原來郭業覺得善花公主的性格,不太適合擔任國君。不過既然她是唯一的選擇,仔細想一下,她還是有一些優點的。
首先,善花公主被救出來之後,就是唯一的聖骨,登基為王,名正言順。
其次,李二陛下許下重諾,要郭業想辦法勾搭金德曼。
別看金德曼風情萬種,似乎非常容易上手。但是郭業心裡明白,這都是假象罷了。要是自己真的相信了,恐怕怎麼被玩死的都不知道。不過,假如善花公主當上了新羅國王,那還用得著勾搭嗎?
金庾信聽了這話,沉吟了一下,道:“秦國公,您想聽真話,還是假話?”
“真話怎麼說?假話又怎麼講?”
“我金庾信行得正,走得端,即便我新羅有亡國之危,也不願意騙人。您要是想聽假話,我會說,只要您把善花公主救出來,我就願意忠心輔佐善花公主,把新羅發揚光大!”
“如果我要聽真話呢?”
“您要想讓我輔佐善花公主也不難,只要您答應我一個條件!”
“什麼條件?”
“從今往後,再不見善花公主一面!”
“你……你這是什麼意思?”
金庾信冷笑道:“如果善花公主為王,想必您就是唯一的王夫了吧?”
“那是自然!”
“接下來,你們的兒子,就會是下一代的新羅王!再然後,就是內附大唐,改土歸流,最後我們新羅不就亡國了嗎?這麼說吧,如果一定要亡國的話,我們新羅寧願亡於百濟,也不願亡於大唐。亡於百濟,我們新羅終有復國之日。假如走先內附,再改土歸流的路子,恐怕我們新羅就真的成為過眼雲煙了。”
郭業聽了這話,臉色陰晴不定,心中暗想,要不要現在就把金庾信給宰了!這傢伙的戰略眼光太強了,實在是留不得!

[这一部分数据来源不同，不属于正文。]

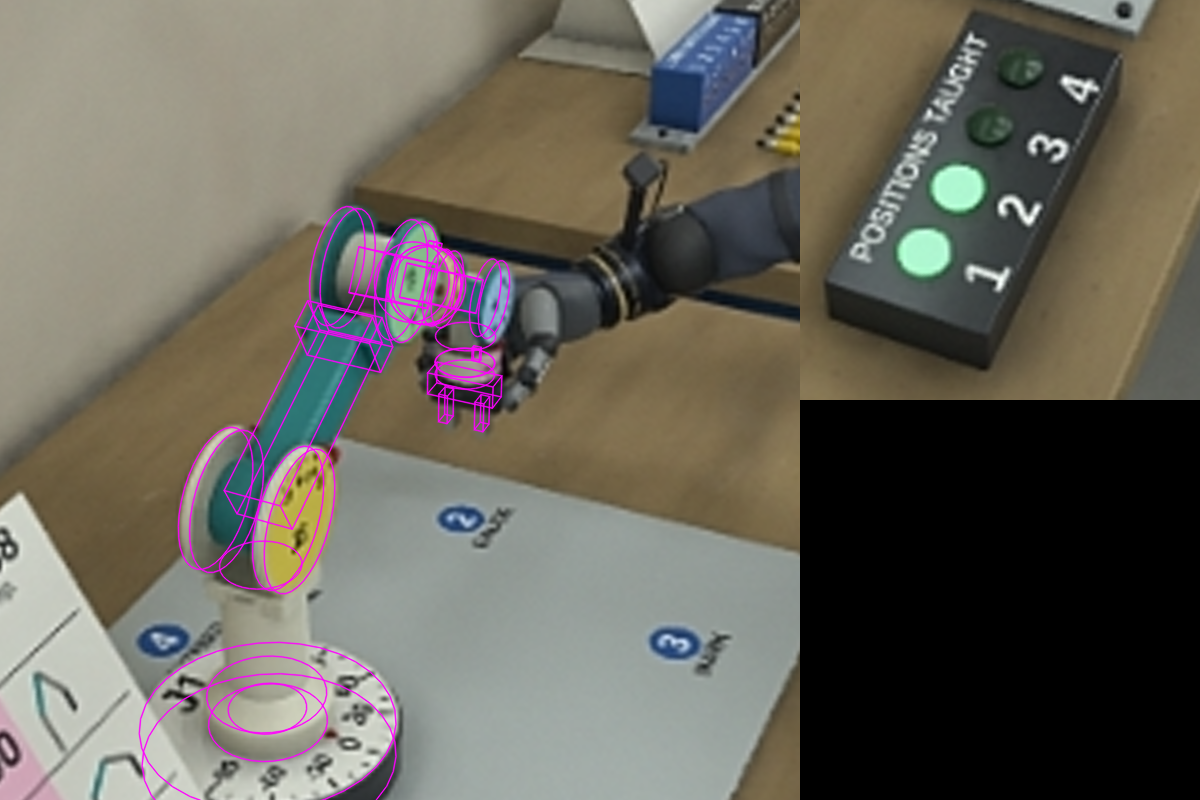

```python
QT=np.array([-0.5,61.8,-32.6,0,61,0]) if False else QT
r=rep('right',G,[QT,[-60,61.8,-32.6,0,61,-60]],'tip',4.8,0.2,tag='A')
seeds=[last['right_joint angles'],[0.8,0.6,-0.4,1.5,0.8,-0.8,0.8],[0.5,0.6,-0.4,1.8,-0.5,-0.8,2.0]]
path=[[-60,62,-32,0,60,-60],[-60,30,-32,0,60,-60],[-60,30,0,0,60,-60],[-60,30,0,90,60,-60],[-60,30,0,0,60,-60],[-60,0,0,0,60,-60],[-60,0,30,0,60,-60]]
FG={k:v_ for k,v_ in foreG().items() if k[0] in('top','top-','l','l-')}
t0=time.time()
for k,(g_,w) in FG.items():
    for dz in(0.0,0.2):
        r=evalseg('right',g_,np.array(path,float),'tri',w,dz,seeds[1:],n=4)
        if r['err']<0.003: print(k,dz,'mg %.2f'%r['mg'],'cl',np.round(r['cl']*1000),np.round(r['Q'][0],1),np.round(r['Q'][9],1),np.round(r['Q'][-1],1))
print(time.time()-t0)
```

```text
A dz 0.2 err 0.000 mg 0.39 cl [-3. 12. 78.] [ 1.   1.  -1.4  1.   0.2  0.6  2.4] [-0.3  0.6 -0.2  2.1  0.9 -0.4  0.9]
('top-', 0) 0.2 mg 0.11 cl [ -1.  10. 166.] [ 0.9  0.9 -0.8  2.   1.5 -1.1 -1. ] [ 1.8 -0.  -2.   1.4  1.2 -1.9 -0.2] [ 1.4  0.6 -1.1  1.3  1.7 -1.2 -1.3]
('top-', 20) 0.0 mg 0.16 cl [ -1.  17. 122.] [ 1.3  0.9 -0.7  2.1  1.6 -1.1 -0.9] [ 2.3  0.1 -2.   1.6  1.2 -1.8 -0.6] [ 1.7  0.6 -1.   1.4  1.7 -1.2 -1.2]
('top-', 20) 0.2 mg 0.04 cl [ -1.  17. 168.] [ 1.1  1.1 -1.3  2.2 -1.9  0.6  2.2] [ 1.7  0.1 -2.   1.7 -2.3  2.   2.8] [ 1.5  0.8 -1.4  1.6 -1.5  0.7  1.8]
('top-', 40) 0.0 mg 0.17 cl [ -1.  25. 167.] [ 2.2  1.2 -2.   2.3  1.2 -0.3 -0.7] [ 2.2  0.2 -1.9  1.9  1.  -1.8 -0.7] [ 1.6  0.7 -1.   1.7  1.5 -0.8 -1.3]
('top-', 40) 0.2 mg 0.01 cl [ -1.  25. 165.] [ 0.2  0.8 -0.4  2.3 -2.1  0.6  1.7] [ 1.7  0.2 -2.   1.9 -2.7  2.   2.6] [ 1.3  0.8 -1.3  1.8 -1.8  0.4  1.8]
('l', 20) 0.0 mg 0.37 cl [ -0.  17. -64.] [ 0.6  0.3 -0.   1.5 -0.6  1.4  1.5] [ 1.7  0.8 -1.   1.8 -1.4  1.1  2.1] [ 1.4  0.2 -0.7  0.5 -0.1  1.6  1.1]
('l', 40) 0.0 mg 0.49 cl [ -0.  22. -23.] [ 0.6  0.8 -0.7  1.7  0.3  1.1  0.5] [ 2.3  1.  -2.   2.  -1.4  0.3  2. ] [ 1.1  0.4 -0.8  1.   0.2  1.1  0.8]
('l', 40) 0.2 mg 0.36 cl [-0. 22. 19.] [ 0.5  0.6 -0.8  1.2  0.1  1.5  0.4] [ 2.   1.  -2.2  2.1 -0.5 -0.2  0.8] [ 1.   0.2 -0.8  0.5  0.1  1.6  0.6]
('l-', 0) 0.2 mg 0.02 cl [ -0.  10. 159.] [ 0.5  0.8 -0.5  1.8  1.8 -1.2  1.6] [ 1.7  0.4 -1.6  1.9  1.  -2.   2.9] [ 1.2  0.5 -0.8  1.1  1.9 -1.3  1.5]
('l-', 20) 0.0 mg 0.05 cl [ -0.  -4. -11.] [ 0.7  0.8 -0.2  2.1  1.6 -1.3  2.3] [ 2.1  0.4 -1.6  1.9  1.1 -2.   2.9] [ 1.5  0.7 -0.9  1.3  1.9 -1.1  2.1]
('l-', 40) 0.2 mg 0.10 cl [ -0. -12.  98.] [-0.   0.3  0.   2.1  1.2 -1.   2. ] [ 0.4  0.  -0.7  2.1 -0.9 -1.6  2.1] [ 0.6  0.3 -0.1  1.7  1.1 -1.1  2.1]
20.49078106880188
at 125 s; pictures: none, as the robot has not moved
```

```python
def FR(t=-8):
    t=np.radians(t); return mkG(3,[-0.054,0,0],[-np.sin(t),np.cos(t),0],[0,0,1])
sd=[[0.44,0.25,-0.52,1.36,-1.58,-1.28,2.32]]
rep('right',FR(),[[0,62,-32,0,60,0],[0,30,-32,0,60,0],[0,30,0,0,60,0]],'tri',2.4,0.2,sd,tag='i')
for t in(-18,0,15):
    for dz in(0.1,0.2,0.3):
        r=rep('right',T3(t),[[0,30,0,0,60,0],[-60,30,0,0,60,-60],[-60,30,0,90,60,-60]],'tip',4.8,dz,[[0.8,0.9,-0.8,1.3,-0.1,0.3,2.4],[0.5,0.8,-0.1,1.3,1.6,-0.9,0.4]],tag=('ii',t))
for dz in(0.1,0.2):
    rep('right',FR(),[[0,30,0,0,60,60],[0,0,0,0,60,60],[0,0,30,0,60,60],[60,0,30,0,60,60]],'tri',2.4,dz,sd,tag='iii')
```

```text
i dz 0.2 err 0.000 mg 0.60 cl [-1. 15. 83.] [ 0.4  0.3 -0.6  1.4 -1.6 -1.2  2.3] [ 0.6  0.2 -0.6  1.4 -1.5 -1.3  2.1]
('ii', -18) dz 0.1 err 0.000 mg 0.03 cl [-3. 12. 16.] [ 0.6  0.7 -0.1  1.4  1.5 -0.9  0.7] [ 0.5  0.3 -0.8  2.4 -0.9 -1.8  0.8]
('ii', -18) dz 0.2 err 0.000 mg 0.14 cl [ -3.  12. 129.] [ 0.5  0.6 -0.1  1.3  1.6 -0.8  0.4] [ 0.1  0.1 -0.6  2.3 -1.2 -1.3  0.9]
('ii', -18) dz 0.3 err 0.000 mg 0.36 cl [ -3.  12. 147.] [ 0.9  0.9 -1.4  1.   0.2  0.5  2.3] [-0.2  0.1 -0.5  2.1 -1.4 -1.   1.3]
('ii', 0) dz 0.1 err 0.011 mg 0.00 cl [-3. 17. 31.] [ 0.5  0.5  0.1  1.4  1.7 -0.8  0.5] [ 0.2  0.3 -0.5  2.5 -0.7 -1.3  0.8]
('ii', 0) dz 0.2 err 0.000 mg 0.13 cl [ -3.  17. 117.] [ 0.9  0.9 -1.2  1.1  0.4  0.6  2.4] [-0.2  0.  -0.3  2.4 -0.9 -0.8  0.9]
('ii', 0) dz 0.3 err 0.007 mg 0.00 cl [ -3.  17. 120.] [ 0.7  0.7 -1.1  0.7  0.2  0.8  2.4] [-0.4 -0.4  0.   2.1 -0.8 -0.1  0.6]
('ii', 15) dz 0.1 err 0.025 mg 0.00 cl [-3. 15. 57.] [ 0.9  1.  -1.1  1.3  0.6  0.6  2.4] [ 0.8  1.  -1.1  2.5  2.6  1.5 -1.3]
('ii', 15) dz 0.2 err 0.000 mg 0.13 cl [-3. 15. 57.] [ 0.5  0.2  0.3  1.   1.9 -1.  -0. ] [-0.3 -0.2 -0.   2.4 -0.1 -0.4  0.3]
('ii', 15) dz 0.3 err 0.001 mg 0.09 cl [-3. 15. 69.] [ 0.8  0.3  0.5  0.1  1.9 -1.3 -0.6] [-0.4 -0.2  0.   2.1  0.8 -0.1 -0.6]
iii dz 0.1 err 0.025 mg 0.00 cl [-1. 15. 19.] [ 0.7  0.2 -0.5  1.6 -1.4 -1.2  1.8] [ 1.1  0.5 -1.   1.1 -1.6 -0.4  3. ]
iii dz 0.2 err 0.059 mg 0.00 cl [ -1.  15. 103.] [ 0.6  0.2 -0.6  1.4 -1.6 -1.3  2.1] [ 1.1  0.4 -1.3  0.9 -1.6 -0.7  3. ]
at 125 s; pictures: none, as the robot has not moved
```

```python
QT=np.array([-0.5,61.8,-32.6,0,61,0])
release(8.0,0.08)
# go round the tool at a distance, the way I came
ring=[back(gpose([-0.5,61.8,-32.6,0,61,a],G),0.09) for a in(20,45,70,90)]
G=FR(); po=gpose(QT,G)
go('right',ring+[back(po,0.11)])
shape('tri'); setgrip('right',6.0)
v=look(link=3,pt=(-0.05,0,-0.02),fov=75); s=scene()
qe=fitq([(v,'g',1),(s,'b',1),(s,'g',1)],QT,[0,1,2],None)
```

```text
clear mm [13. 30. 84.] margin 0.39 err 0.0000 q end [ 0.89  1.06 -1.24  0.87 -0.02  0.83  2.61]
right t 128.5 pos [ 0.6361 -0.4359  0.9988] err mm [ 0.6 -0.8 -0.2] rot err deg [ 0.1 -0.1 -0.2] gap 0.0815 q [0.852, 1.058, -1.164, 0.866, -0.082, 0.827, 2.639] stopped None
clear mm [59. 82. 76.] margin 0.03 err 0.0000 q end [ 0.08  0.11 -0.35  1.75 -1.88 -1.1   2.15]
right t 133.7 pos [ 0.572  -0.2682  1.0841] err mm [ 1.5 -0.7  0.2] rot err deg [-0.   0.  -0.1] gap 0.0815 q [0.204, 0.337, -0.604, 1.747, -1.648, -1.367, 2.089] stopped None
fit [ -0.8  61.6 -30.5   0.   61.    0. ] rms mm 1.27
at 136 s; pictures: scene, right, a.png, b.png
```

金庾信似有意似無意的看了郭業一眼,接著說道:“而且,還有一件事,您想錯了。憑您的面子,絕對無法救走善花公主。百濟對我們新羅朝廷非常熟悉,怎麼可能任由您救走正統的王位繼承人?況且……”
說到這裡,金庾信曖昧的一笑,道:“您別忘了,扶余璋和善花公主是什麼關係?現如今,扶余璋就在大軍之中。殺父之仇,奪妻之恨,嘿嘿……您再大的面子,能說服的了扶余璋?”
郭業一拍腦袋,道:“我怎麼把這茬給忘了!”
話說到這,郭業才是真的有點著急了。新羅亡國,對於他來講,僅僅是有點可惜罷了,大不了此次完不成任務,灰頭灰臉的迴轉大唐。但是,假如救不出善花公主,那可就真的不可接受了!
妻子如衣服,朋友如手足。誰動我的衣服,我就要砍他的手足!
郭業陰陰地說道:“如此看來,還是隻有一條路了……”
“捨身取義?”
“不,是想辦法解金城之圍!”
金庾信苦笑了一聲,道:“秦國公用兵如神,我是知道的。您兩百破五千的戰績,我也佩服之至。不過,圍攻漢城的可有二十萬人。就您這二百來人,實在是杯水車薪呀!”
郭業道:“百濟和高句麗的援軍有二十萬不假,不過不可能勸聚集在金城之下吧。佔領城池,看護糧道,勢必要佔用一部分兵力。我估計金城之外,最多也就十來萬。你們金城有多少兵馬?”
金庾通道:“最多不過兩萬!”
“啊?怎麼會那麼少?”
“少?這還是殘兵敗將呢!根據我得來的訊息,本來金城守軍有七八萬,一心守城的話,高句麗和百濟的聯軍,無論如何都攻不下來。可是,鼻荊這個癟犢子,非逼著大軍出戰,結果我們新羅軍隊野戰失敗,只回來了不到兩萬。”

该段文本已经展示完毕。